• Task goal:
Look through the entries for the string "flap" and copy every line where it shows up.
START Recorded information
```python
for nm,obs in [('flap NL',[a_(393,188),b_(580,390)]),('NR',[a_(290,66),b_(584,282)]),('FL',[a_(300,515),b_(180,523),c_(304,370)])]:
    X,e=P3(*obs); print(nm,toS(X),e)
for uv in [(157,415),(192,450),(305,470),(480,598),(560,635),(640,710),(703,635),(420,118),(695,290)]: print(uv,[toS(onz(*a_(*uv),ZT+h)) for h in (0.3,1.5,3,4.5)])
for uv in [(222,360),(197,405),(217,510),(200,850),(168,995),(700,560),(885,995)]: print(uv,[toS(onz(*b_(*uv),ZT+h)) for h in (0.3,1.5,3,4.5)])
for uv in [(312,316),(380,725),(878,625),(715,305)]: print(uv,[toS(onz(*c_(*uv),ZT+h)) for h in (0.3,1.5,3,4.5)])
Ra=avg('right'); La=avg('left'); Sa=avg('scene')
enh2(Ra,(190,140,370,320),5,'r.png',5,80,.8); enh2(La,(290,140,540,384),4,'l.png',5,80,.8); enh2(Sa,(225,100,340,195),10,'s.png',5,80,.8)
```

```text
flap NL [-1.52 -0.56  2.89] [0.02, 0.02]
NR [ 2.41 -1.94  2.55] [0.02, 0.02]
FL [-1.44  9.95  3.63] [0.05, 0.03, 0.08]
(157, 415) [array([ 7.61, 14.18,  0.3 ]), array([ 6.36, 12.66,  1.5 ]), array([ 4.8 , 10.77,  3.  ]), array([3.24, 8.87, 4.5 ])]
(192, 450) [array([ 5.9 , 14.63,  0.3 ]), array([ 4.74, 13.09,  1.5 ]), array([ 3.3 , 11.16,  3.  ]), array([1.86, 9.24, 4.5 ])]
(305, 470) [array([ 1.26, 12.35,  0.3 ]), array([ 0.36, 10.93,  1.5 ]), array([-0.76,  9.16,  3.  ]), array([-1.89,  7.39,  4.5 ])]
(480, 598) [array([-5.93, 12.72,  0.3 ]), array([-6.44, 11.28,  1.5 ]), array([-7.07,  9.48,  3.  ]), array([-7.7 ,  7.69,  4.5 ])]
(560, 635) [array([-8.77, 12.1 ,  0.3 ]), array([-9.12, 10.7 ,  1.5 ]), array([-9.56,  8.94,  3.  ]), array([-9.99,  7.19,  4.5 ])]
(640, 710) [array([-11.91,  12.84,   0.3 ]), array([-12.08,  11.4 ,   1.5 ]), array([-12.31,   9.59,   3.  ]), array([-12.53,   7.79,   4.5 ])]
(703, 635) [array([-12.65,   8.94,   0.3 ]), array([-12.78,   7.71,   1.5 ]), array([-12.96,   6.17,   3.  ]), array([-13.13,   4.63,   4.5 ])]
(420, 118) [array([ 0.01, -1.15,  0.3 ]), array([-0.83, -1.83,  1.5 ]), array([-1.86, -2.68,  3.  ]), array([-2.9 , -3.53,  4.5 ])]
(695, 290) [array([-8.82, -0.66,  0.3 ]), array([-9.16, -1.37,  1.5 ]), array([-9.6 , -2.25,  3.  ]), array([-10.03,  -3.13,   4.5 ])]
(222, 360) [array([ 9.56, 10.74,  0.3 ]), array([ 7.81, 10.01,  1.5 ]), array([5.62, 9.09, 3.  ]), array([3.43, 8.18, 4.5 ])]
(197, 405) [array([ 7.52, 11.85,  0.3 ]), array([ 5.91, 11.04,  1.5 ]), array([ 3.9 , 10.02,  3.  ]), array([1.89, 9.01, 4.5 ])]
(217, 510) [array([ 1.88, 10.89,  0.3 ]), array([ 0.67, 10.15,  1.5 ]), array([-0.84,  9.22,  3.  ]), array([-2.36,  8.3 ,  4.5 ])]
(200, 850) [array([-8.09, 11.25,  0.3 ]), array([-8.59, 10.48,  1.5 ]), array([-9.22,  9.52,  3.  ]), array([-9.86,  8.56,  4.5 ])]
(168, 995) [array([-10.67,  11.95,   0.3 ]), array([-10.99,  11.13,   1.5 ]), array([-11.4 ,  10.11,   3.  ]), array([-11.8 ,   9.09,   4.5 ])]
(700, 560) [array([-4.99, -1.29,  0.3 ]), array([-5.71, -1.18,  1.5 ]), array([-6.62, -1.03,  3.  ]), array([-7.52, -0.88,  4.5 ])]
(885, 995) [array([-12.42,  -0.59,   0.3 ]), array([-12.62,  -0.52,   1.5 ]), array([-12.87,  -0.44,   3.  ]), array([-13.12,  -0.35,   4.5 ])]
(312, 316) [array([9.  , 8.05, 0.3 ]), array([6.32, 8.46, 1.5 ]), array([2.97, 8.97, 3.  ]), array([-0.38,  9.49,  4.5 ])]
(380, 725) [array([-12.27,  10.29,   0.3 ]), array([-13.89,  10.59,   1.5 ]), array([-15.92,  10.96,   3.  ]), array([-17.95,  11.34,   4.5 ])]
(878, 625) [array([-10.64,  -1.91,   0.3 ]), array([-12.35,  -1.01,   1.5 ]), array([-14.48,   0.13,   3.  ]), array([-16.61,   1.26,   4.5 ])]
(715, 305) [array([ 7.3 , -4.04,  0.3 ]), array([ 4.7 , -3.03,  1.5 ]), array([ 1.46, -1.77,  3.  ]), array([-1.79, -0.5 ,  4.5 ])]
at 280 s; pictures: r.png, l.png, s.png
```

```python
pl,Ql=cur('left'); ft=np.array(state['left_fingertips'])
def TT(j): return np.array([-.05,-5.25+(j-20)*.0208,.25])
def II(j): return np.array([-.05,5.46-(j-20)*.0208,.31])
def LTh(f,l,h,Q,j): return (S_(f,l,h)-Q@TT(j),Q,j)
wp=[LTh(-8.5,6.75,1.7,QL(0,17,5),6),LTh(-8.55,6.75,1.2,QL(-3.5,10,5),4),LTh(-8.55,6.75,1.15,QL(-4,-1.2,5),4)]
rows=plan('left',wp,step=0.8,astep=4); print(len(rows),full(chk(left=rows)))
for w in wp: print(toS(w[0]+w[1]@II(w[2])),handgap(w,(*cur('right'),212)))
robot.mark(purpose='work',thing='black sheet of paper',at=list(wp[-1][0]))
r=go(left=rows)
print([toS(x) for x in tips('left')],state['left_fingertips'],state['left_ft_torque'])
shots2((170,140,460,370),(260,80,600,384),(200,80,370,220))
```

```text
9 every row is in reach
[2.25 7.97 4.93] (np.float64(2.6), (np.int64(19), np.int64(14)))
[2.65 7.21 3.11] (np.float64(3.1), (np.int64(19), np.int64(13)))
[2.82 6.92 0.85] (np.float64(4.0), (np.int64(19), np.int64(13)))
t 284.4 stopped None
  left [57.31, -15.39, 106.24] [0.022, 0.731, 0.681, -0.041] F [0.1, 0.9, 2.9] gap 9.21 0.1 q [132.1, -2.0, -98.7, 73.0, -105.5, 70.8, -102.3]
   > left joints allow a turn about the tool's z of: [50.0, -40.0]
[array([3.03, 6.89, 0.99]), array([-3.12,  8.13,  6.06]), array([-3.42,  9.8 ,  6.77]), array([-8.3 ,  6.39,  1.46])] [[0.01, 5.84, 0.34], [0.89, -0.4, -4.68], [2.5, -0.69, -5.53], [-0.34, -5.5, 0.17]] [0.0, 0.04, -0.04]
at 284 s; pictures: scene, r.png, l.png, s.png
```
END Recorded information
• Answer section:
for nm,obs in [('flap NL',[a_(393,188),b_(580,390)]),('NR',[a_(290,66),b_(584,282)]),('FL',[a_(300,515),b_(180,523),c_(304,370)])]:
flap NL [-1.52 -0.56  2.89] [0.02, 0.02]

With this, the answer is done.